Microstructural characterization

After the testing samples were sectioned using a diamond saw from the grip area of each dog-bone sample. These samples were hot mounted in a conductive resin and ground with SiC papers of diminishing grit from 180 to 2400 and, polished on felt pads using diamond pastes from 6 to 1 μm. A final oxide polishing solution (0.04 μm) stage was incorporated for electron back scatter diffraction (EBSD) followed by immersion in ethanol in an ultrasonic bath. The EBSD images were taken using a JEOL 7800F Prime field emission SEM with an Oxford Instruments Symmetry S2 detector. Measurements were taken at accelerating voltage of a 20 kV and a probe current of 35 nA at a step size of 0.2 μm. The AztecCrystal software was used for EBSD image analysis with the MTEX Matlab toolbox software used to determine the relationships between phases and Schmid factor analysis. Microstructural imaging was taken by electro-etching the sample with a 60% HNO₃ – 40% H₂O solution at an applied voltage of 10 V for 6 seconds, followed by rinsing with ethanol. Imaging was carried out using an Olympus BX51M optical microscope at 200× magnification.
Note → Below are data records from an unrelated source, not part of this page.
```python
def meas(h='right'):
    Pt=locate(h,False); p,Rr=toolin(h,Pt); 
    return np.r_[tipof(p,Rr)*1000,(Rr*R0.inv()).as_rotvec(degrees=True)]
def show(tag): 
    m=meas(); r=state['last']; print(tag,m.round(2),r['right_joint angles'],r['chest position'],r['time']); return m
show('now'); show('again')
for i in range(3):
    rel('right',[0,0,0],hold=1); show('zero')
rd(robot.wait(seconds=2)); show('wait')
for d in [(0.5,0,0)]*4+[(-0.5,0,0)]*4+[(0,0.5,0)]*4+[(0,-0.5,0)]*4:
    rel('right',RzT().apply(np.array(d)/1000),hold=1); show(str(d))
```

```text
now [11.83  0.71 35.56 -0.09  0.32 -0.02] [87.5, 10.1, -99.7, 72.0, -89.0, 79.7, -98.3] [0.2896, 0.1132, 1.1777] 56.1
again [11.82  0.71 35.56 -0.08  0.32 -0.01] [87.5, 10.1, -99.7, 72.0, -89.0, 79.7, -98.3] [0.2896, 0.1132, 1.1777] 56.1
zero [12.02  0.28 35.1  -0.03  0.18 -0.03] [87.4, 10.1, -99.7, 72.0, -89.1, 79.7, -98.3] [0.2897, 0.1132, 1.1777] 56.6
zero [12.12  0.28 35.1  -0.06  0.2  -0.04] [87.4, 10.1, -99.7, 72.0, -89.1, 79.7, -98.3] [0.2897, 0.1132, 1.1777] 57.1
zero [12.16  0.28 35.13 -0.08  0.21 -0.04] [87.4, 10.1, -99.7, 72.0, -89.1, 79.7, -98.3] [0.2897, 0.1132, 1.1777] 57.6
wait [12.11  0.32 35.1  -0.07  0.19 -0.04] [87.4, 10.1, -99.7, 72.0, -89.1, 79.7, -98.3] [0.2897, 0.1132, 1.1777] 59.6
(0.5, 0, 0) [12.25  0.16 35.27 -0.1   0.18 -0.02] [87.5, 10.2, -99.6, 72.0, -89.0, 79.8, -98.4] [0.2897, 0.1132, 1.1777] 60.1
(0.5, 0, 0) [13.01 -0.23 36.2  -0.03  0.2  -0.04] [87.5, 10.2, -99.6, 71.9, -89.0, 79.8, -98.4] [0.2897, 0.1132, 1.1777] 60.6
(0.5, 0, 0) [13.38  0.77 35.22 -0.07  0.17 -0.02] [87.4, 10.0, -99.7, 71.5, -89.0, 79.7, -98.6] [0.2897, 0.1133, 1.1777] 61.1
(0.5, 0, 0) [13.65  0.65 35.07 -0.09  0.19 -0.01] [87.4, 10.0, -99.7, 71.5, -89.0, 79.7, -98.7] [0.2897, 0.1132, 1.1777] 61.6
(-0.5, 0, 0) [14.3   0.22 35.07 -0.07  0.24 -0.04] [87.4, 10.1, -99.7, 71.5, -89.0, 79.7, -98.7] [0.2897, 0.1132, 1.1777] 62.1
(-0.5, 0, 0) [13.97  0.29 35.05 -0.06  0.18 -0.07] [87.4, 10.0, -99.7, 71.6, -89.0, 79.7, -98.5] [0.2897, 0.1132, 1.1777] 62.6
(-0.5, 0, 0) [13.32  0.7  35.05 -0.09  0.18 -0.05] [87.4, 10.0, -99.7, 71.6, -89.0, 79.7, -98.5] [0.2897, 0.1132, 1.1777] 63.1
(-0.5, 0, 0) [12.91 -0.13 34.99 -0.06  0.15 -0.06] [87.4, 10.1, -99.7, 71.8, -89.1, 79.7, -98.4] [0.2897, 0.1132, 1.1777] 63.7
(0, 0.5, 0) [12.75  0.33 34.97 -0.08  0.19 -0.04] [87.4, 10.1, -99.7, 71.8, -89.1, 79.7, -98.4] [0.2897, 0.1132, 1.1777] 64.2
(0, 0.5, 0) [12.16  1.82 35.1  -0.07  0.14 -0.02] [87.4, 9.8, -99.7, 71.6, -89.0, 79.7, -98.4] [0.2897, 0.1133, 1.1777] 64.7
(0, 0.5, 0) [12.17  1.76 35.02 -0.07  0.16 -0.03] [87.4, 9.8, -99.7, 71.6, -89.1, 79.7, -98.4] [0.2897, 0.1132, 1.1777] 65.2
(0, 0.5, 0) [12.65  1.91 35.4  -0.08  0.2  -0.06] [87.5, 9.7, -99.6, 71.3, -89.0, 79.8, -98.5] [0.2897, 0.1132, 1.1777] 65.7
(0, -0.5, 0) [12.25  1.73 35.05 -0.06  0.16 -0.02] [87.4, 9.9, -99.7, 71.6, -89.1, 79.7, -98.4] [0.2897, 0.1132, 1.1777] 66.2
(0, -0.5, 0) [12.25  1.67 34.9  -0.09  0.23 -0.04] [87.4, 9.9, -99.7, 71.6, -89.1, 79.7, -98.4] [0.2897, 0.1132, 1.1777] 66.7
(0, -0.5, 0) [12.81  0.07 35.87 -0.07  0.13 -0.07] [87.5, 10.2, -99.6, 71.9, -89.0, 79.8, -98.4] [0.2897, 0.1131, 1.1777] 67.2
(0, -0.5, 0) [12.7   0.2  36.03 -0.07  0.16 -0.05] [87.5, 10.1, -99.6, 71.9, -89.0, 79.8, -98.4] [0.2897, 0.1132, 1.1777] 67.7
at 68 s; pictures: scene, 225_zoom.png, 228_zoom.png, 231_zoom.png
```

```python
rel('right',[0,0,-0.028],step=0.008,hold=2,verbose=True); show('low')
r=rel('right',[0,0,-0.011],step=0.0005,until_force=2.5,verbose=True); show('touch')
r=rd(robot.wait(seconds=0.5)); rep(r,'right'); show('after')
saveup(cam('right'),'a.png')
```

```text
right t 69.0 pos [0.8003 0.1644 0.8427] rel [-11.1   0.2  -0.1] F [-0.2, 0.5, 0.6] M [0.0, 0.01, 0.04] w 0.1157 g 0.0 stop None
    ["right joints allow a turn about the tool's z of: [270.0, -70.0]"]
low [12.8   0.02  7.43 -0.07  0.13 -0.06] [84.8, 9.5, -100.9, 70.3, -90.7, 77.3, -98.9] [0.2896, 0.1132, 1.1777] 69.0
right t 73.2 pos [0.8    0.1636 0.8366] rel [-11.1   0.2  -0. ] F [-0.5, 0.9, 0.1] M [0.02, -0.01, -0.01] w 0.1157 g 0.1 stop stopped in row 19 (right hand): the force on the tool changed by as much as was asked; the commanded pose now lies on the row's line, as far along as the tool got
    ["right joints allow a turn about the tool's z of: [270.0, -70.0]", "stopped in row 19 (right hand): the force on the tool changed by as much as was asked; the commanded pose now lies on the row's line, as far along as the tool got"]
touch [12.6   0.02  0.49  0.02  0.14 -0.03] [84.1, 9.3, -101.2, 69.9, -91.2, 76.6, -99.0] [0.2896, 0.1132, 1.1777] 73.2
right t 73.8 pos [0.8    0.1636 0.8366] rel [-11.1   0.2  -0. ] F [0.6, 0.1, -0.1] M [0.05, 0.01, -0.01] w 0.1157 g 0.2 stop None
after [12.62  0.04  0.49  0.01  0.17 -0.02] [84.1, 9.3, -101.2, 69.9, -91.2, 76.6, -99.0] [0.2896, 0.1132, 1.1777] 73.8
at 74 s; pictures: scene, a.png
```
We confirmed the presence of crystallographic phases in the bulk by means of XRD using the same Bruker D8 Advance diffractometer and process presented in the Powder analysis section above. The indexing of XRD patterns was carried out using Match! 3 software, and the Rietveld refinement was calculated using the Topas V5 software.

Archimedes density analysis was performed using the samples cut for metallographic evaluation, with measurements taken using a Mettler Toledo XS204 mass balance in air and in ethanol repeating each measurement three times, with results represented in Fig. 3(a). Using a reference density of 7.7 g cm⁻³, densities for all samples exceeded 98.5%, with improvements in density recorded after solution annealing due to the greater austenite fraction.⁸⁷ Micrographs taken at the tensile cross-section are binarized and presented in Fig. 3(b), with the corresponding porosity fraction measured using ImageJ, image processing software, which is reported in Fig. 3(a). Negligible porosity is evident in the cross-section with a volume fraction <0.06% for all samples and orientations.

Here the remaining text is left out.